Most of all, it would explain why it’s Amy, not the Doctor, who so often has saved the world.

– The Beast Below: Amy’s the one who makes a decision and braves his wrath to implement it. And she’s right, of course.
– Victory of the Daleks: She’s the one who stopped Paisley Boy from blowing up.
– Vampires in Venice: if Francesco had still been running about loose, it could have been stickier for the Doctor. And she was the one to take him out, not Rory and his mop. She didn’t save the day – but she saved Rory. (That time.)
– Amy’s Choice: She made it. She was right. Half. She was decisive (well, and didn’t care), and took action.
– Cold Blood: She rescues Mo and – almost – saves the Doctor and Nasreen.

It’s a bit much. They’re almost tied, Amy and the Doctor – and in the Whoverse, that’s kind of ridiculous.

There have been questions raised about the timeline, too. I found a screencap of Rory’s hospital badge – from Eleventh Hour, I believe – showing that it was issued in 1990. So unless he started volunteering when he was about five, or he’s about 38 as of 2010. Which – he’s not. Their wedding date was 05/26/2010. Was. Then of course there was the thing in “Beast Below” where the computer said she was 1306 years old, which makes sense in no direction at all … (If she’s supposed to be getting married in May of 2010, and goes off with the Doctor the night before, then she was seven fourteen years ago, in 1996, which means she was nineteen in 2008 and 21 when she finally gets into the TARDIS. The solar flares are/were/will be in the 29th century, and they visit the ship in the 33rd century (But – Liz X was only queen for about 300 years …), which: take 33 and subtract 20 and you’ve got 13. Which would be 1300 years. So … Er?
Wait. My brain is fuzzy, but coming clearer… If Amy was born in 1989, add 1306, and you get 3295 – right at the end of the 33rd century. So. There isn’t after all any problem with the number, and now I have to go see why people say there was. And my head hurts. Stupid time travel.

The date of the explosion causing all of the cracks, the Doctor calculates, is 6/26/2010. That’s this Saturday. Which is the day DW airs here – though we’ll only be getting the Van Gogh episode, and I believe in England the season is over, so really it has no significance. Which is odd.

My theory was, originally, that the TARDIS is causing the cracks. Given the bit of debris from “Cold Blood” … that could be accurate in more ways than one; I meant that the TARDIS appearing on the scene cracked the universe on that site. Which could work together with “the TARDIS exploding caused the cracks”.

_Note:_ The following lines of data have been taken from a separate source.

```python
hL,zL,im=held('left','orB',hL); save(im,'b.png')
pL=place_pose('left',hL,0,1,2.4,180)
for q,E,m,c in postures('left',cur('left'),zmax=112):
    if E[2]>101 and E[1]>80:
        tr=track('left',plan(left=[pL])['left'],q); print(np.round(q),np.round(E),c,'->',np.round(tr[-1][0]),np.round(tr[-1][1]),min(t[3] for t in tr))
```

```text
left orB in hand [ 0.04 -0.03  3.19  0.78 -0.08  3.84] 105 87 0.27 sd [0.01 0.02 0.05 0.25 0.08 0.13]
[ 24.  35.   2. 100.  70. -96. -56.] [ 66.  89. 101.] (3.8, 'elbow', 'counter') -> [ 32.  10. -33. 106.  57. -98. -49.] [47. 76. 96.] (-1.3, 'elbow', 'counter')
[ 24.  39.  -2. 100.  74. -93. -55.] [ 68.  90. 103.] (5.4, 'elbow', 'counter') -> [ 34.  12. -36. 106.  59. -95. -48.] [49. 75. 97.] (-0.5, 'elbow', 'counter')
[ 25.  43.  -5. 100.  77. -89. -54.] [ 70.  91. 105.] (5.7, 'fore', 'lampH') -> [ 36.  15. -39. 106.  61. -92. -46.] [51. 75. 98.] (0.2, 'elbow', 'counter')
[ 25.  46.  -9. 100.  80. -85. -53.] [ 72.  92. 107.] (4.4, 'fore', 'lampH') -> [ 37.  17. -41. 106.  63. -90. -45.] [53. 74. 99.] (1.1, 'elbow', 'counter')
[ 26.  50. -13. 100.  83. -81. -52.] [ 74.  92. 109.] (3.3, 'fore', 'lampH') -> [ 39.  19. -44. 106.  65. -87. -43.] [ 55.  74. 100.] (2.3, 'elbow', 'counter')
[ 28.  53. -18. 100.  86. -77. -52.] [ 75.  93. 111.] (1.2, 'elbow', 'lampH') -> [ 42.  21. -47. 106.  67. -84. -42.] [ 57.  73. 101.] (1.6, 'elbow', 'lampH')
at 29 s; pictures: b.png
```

Like I said, I thought the whole Bobby-Ewing-in-the-shower theory was ridiculous. I scoffed. But then I saw someone’s post somewhere that Leadworth – the village Amy comes from, the village where she and Rory once in a dream settled down and started a family – is an anagram: DR WHO and TALE or LATE (or TEAL, which is dumb) (or ALTE, which isn’t the same as ALT, which could be an abbreviation of ALTernate, but …). Ohhhh… Dear. This isn’t good.

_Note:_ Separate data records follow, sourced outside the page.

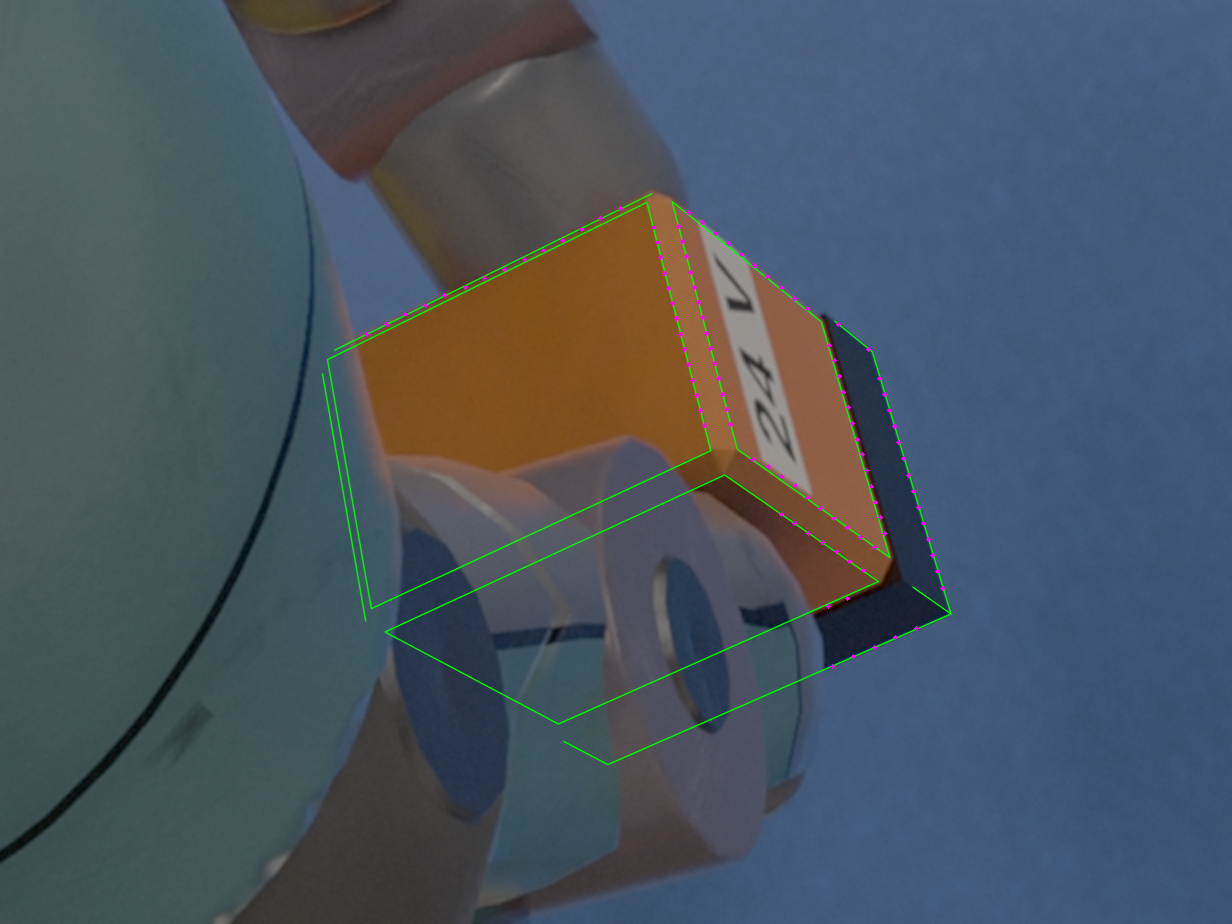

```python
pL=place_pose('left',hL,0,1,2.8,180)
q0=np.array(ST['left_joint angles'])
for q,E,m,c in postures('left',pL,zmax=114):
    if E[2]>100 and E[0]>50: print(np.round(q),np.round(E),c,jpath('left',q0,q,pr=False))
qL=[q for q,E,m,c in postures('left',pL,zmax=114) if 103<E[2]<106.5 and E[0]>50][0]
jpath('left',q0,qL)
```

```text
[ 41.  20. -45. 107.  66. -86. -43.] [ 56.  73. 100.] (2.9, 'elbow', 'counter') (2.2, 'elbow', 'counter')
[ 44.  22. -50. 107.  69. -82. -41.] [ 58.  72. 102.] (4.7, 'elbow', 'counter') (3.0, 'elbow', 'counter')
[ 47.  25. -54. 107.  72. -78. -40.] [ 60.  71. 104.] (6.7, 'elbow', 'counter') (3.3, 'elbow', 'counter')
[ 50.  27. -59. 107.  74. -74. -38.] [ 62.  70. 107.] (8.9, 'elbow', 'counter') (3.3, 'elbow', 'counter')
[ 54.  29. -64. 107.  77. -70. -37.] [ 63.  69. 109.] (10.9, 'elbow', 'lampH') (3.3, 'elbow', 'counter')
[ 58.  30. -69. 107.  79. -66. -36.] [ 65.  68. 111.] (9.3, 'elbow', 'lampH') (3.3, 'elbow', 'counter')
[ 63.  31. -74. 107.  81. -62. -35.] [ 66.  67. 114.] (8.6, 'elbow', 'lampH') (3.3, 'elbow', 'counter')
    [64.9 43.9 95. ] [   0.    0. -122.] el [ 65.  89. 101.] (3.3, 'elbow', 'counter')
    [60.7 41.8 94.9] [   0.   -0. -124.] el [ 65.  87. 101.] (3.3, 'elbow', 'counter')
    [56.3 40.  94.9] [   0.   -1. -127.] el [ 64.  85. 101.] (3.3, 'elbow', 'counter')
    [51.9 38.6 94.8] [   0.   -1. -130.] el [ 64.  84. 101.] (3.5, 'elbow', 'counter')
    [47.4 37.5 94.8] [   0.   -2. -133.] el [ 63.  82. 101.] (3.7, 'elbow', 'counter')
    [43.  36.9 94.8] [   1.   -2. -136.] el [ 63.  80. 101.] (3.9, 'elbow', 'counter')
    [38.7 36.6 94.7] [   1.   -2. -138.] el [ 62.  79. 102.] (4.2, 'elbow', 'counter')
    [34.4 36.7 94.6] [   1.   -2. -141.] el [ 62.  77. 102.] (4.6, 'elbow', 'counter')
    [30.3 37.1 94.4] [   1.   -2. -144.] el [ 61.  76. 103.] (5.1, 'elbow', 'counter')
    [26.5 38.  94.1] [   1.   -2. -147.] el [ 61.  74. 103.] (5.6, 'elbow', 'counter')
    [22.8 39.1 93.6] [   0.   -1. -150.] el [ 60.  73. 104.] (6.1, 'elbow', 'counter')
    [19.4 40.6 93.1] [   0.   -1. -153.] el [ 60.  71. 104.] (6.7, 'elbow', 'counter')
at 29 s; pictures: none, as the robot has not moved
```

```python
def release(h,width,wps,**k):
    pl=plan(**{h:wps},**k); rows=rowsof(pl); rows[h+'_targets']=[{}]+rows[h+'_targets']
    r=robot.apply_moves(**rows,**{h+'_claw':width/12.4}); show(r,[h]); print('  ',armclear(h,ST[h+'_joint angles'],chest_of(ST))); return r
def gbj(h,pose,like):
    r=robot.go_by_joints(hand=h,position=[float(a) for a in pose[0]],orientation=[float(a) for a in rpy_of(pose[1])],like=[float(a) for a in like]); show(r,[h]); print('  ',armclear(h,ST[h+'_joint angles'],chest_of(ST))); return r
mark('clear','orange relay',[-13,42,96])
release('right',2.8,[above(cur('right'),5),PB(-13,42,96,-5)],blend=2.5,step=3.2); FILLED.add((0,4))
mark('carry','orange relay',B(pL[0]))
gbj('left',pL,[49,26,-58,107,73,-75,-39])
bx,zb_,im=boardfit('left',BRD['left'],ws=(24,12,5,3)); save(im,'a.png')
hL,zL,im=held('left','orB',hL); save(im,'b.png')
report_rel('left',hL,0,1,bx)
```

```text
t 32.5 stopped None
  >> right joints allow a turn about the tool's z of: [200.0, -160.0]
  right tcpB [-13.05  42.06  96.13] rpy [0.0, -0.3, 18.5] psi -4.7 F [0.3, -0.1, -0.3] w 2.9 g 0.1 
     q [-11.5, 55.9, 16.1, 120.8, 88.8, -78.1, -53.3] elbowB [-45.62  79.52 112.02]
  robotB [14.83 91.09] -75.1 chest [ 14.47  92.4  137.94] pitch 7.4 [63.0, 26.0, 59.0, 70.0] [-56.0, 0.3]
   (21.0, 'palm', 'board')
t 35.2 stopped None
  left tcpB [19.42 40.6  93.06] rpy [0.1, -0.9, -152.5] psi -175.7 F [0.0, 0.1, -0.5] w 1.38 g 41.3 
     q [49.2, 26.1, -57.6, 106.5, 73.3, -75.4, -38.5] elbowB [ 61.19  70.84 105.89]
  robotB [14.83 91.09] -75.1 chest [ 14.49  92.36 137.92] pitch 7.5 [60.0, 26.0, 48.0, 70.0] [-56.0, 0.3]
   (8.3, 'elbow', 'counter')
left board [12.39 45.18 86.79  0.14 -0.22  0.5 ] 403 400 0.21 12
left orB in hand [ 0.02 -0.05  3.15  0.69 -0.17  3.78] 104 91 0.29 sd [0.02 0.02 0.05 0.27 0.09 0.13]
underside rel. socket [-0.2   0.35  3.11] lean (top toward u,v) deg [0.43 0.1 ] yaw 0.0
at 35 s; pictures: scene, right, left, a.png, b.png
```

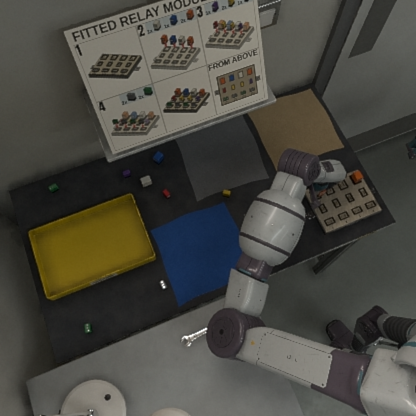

I like Matt Smith more than I ever expected to, or let myself hope. I’m in no danger of loving him as hard as I did/do David Tennant, but I like him a lot. But if this turns out to be true, and honestly the BBC website “Goodbye Amy!” feels like further evidence … that’s it. I’m done.

I should probably just put myself out of my misery and go look for spoilers. And, in fact, at lunch I think I will. It goes back to the decision I made after Serenity – under ordinary circumstances, I want to avoid spoilers at all costs. If there’s going to be a huge catastrophe, I want to know about it. Wash dying? Catastrophe. Ianto? Catastrophe. This season of Doctor Who has all been in XI’s head? Catastrophe.

I daresay another post will follow before long.